The Quintal Café opened in 2019 with the goal of creating a restaurant that feels like a welcoming home


Winding around the peninsula, I stopped at a cliff-top viewpoint to watch some humpback whales before heading for dinner at the town of Bonavista's Quintal Café. Sitting with the young owners, Bonnie and Jordan Stagg, I learned they're "moratorium kids", the generation who grew up after the 1992 end of the cod fishery. "Family said, 'move away, get an education, live somewhere with a future,'" Bonnie told me, as a local fisherman/musician filled the cosy space with music about the loss of cod and the loss of hope.

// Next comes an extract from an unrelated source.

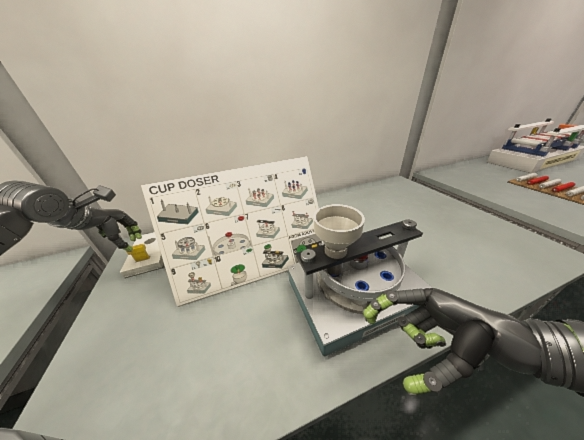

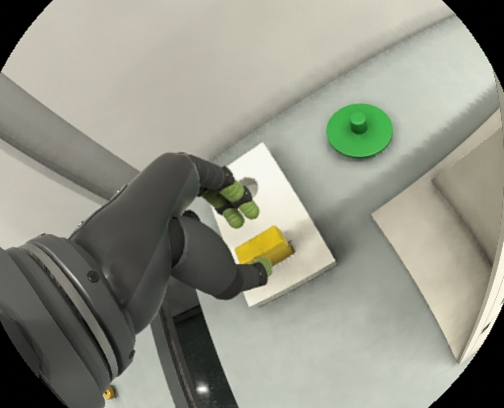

The couple left for school and jobs, but missed their hometown. By 2016, they saw Bonavista's population had stopped shrinking and, thanks to tourism, new businesses were opening. They decided they wanted to raise their kids where they grew up.

In 2017, the pair started Bonavista Adventure Tours – a tour company that offers hands-on activities like foraging for berries and a traditional Newfoundland beach "boil up" picnic and bonfire. Jordan said everything they do has to offer a sense of place. "We wanted to give tours that could only happen in Newfoundland."

Two years later they opened the cafe. With the goal of creating a restaurant that feels like a welcoming home, they found regional potters to make their dishes, source food and drink locally and employ neighbourhood musicians to give the restaurant a kitchen party atmosphere.

"Sometimes I pinch myself. I never dreamed we'd come home," said Bonnie. "I used to hear stories about these towns when they were alive. So, it's surreal seeing people coming back, fixing the old houses and deciding to stay. They're filled with hope."